Speaking at the Canadian Association of Radiologists meeting in Montreal last week, Ella Jazerooni, M.D., underscored the disadvantage that medical imaging specialists face with patient portals. Without the proper design and infrastructure, they can exclude radiologists from the continuum of care, AuntMinnie.com reported. Yet, working with the right vendor can help to alleviate some of these problems with functionality and transition to better portal performance.
The issue lies in the design flaws of the portals, as referring physicians decide which aspects of a radiology report will be presented on the Web-based product and what patients will be able to locate for review. However, given the sensitive nature of most digital imaging results, it should be preferable for the images to be reviewable as soon as possible. The delay, Kazerooni stated, is unnecessary.
"A lot of [imaging] test results are normal, or they have abnormalities that have no clinical relevance. If a patient has back pain, and the MRI scan shows that patient has a herniated disk, is there any reason that the patient should not know that right away? It will explain the patient's pain," said Jazerooni, professor of radiology and director of cardiothoracic radiology at the University of Michigan in Ann Arbor, quoted by the news source.
Additionally, most portals are designed so that patients can only contact their referring physicians directly, and not their radiologists. When trying to centralize care around patients, this functionality – or lack thereof – can be detrimental to facilitating patient engagement.
Study underscores claims
In a 2013 study, researchers from the University of California, Los Angeles, led by Corey Arnold, M.D., created a Java-based application to support the creation of a radiology patient portal. The product was composed of four parts: a section with the patient's images, an informational section with explanations on imaging techniques and diseases, an interactive panel with portions of imaging studies and a viewer with a full image series that had conclusions for the corresponding report.

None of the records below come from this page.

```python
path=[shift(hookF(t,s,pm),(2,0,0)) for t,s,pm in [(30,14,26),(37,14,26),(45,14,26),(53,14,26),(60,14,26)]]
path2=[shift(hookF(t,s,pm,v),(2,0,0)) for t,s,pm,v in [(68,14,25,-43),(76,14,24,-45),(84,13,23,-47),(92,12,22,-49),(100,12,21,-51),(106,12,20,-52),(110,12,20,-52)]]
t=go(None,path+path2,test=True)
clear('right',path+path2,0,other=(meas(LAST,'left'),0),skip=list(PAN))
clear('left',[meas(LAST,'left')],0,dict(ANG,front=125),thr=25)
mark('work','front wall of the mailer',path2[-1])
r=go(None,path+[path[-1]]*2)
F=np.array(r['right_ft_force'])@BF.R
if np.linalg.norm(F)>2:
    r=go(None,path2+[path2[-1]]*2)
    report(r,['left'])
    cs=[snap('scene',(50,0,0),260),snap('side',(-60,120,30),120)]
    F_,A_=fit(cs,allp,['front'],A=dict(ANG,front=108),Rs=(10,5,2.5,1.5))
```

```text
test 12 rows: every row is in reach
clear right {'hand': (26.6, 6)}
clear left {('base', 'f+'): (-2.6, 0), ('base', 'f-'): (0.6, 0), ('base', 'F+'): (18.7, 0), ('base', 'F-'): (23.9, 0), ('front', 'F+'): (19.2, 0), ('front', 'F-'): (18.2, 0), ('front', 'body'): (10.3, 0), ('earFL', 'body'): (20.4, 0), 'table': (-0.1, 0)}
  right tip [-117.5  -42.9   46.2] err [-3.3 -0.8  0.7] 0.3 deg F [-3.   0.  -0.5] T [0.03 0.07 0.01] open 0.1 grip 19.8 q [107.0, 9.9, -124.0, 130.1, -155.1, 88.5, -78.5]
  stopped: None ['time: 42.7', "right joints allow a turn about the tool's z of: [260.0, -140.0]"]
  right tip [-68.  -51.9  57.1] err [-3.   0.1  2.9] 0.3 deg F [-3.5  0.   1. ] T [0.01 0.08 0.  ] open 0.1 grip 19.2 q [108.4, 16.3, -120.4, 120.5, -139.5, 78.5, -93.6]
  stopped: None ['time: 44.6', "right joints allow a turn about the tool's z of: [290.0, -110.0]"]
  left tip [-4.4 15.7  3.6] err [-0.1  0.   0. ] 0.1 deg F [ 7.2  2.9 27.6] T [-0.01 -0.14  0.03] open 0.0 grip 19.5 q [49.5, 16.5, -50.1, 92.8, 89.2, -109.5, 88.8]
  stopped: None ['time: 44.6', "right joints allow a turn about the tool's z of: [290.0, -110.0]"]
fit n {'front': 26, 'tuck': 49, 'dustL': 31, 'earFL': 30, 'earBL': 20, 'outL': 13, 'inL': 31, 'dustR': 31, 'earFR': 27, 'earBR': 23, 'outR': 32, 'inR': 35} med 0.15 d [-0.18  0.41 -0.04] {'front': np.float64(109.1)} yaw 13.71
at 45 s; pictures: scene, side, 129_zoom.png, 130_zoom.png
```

HealthImaging reported that 2.883 MRI brain scans from 277 patients were processed into the portal, with 448 unique concepts included. The data was fed into processing modules and the analyses were stored on the portal server in a comprehensive database. As a result, the application was able to use imaging informatics to translate clinical information into educational tools for patients.
The implementation of a radiology portal would smooth the continuum of care across disparate health systems that utilize diagnostic radiology in tandem with standard medical consultations.